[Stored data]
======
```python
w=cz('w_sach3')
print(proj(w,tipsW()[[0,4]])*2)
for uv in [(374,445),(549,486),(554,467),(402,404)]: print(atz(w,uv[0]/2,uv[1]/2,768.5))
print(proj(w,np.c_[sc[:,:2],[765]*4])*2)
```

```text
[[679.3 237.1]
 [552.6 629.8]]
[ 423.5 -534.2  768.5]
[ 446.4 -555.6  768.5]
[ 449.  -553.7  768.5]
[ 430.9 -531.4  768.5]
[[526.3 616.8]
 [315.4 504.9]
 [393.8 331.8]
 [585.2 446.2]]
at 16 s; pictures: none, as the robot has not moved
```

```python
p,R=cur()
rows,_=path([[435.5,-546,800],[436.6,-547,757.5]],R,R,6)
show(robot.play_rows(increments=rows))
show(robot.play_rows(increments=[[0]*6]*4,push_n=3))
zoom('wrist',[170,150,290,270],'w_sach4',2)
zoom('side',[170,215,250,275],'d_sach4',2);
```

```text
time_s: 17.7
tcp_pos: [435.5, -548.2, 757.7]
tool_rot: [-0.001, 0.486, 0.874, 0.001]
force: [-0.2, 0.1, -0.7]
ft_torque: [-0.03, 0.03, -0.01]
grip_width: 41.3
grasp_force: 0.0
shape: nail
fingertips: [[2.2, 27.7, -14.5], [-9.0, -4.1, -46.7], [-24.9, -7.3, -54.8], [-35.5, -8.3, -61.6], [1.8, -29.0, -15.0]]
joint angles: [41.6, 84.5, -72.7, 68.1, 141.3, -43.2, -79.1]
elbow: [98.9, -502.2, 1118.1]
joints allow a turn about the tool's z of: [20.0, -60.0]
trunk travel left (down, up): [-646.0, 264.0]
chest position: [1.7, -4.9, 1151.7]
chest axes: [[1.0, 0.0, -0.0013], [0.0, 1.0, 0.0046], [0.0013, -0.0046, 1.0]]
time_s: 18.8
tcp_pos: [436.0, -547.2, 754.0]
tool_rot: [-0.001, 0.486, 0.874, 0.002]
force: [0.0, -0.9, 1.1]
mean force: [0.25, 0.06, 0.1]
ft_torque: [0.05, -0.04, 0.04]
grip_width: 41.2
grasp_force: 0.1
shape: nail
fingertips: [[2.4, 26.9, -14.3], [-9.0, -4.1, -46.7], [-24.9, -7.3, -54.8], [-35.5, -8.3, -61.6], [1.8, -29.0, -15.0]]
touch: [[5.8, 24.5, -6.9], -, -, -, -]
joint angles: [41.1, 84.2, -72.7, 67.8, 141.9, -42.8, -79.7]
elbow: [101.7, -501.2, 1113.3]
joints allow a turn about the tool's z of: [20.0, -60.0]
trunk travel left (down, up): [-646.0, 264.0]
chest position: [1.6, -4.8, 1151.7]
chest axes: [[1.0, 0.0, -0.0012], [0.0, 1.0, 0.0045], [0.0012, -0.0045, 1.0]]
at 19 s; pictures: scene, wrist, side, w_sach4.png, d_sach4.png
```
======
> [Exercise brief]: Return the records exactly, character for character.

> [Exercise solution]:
```python
w=cz('w_sach3')
print(proj(w,tipsW()[[0,4]])*2)
for uv in [(374,445),(549,486),(554,467),(402,404)]: print(atz(w,uv[0]/2,uv[1]/2,768.5))
print(proj(w,np.c_[sc[:,:2],[765]*4])*2)
```

```text
[[679.3 237.1]
 [552.6 629.8]]
[ 423.5 -534.2  768.5]
[ 446.4 -555.6  768.5]
[ 449.  -553.7  768.5]
[ 430.9 -531.4  768.5]
[[526.3 616.8]
 [315.4 504.9]
 [393.8 331.8]
 [585.2 446.2]]
at 16 s; pictures: none, as the robot has not moved
```

```python
p,R=cur()
rows,_=path([[435.5,-546,800],[436.6,-547,757.5]],R,R,6)
show(robot.play_rows(increments=rows))
show(robot.play_rows(increments=[[0]*6]*4,push_n=3))
zoom('wrist',[170,150,290,270],'w_sach4',2)
zoom('side',[170,215,250,275],'d_sach4',2);
```

```text
time_s: 17.7
tcp_pos: [435.5, -548.2, 757.7]
tool_rot: [-0.001, 0.486, 0.874, 0.001]
force: [-0.2, 0.1, -0.7]
ft_torque: [-0.03, 0.03, -0.01]
grip_width: 41.3
grasp_force: 0.0
shape: nail
fingertips: [[2.2, 27.7, -14.5], [-9.0, -4.1, -46.7], [-24.9, -7.3, -54.8], [-35.5, -8.3, -61.6], [1.8, -29.0, -15.0]]
joint angles: [41.6, 84.5, -72.7, 68.1, 141.3, -43.2, -79.1]
elbow: [98.9, -502.2, 1118.1]
joints allow a turn about the tool's z of: [20.0, -60.0]
trunk travel left (down, up): [-646.0, 264.0]
chest position: [1.7, -4.9, 1151.7]
chest axes: [[1.0, 0.0, -0.0013], [0.0, 1.0, 0.0046], [0.0013, -0.0046, 1.0]]
time_s: 18.8
tcp_pos: [436.0, -547.2, 754.0]
tool_rot: [-0.001, 0.486, 0.874, 0.002]
force: [0.0, -0.9, 1.1]
mean force: [0.25, 0.06, 0.1]
ft_torque: [0.05, -0.04, 0.04]
grip_width: 41.2
grasp_force: 0.1
shape: nail
fingertips: [[2.4, 26.9, -14.3], [-9.0, -4.1, -46.7], [-24.9, -7.3, -54.8], [-35.5, -8.3, -61.6], [1.8, -29.0, -15.0]]
touch: [[5.8, 24.5, -6.9], -, -, -, -]
joint angles: [41.1, 84.2, -72.7, 67.8, 141.9, -42.8, -79.7]
elbow: [101.7, -501.2, 1113.3]
joints allow a turn about the tool's z of: [20.0, -60.0]
trunk travel left (down, up): [-646.0, 264.0]
chest position: [1.6, -4.8, 1151.7]
chest axes: [[1.0, 0.0, -0.0012], [0.0, 1.0, 0.0045], [0.0012, -0.0045, 1.0]]
at 19 s; pictures: scene, wrist, side, w_sach4.png, d_sach4.png
```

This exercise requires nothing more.